There's another explanation for why some people reject the status quo: Nietzsche's last man really is revolting. Consumerism is revolting. World peace and justice are noble ideals, but not if we desire little more. See for example the recent Forbes article Elon Musk Tweets An Excellent Example Of Tech Ethics; here's a summary of the exchange:
>> Elon: It is high time that humanity went beyond Earth. Should have a moon base by now and sent astronauts to Mars. The future needs to inspire.
>> critic: or we could just solve earth problems first
>> Elon: Our existence cannot just be about solving one miserable problem after another. There need to be reasons to live.
I've excerpted the following to you before but it is continually relevant:
>> The worry has been repeatedly expressed that the individual lost something important along with the larger social and cosmic horizons of action. Some have written of this as the loss of a heroic dimension to life. People no longer have a sense of a higher purpose, of something worth dying for. Alexis de Tocqueville sometimes talked like this in the last century, referring to the "petits et vulgaires plaisirs" that people tend to seek in the democratic age.[1] In another articulation, we suffer from a lack of passion. Kierkegaard saw "the present age" in these terms. And Nietzsche's "last men" are at the final nadir of this decline; they have no aspiration left in life but to a "pitiable comfort."[2]
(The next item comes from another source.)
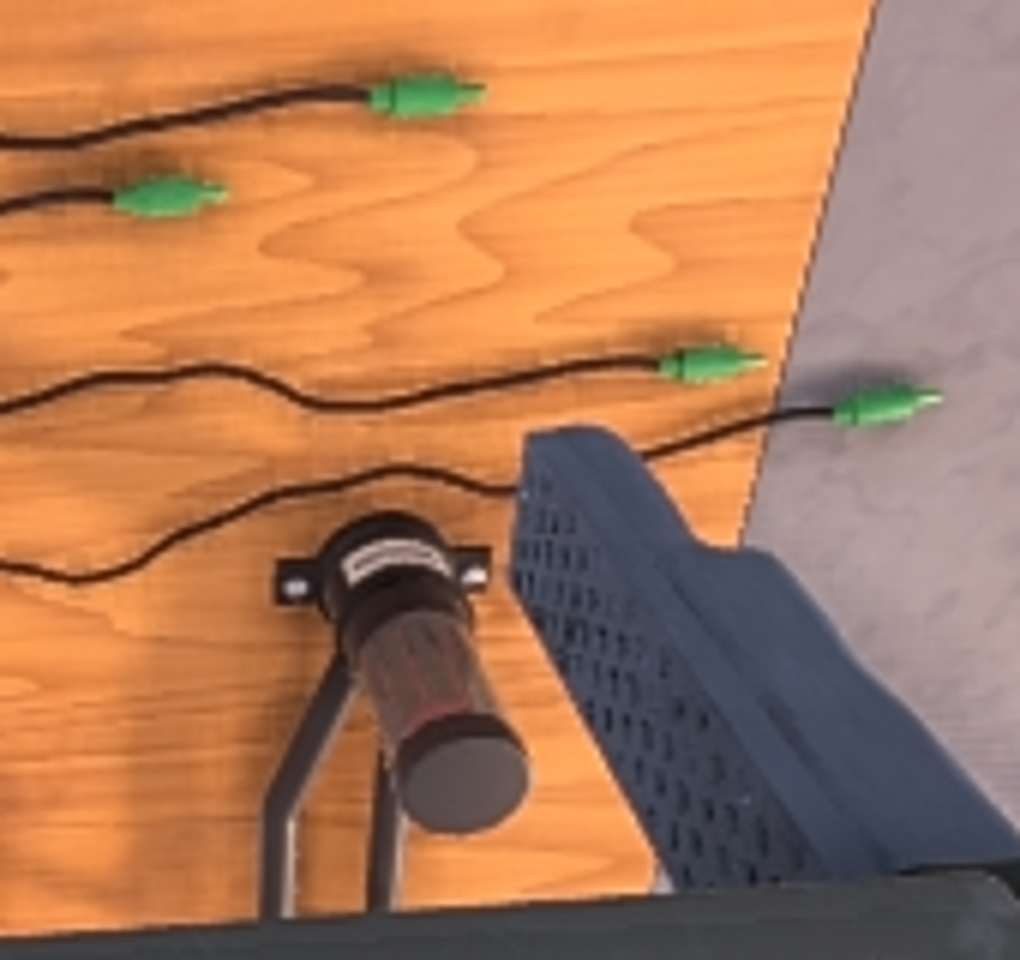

>> This loss of purpose was linked to a narrowing. People lost the broader vision because they focussed on their individual lives. Democratic equality, says Tocqueville, draws the individual towards himself, "et menace de la renfermer enfin tout entier dans la solitude de son propre coeur."[3] In other words, the dark side of individualism is a centring on the self, which both flattens and narrows our lives, makes them poorer in meaning, and less concerned with others or society. (The Malaise of Modernity, 3–4)
P.S. For a counterpoint, see Francis Fukuyama's The End of History? (6500 'citations'):
ReplyDelete>> The struggle for recognition, the willingness to risk one's life for a purely abstract goal, the worldwide ideological struggle that called forth daring, courage, imagination, and idealism, will be replaced by economic calculation, the endless solving of technical problems, environmental concerns, and the satisfaction of sophisticated consumer demands.
Fukuyama's context is global political liberalism combined with a market economy; he holds that "the basic principles of the liberal democratic state could not be improved upon". If this is false, and yet we believe it to be true, how will the falsehood show up to us?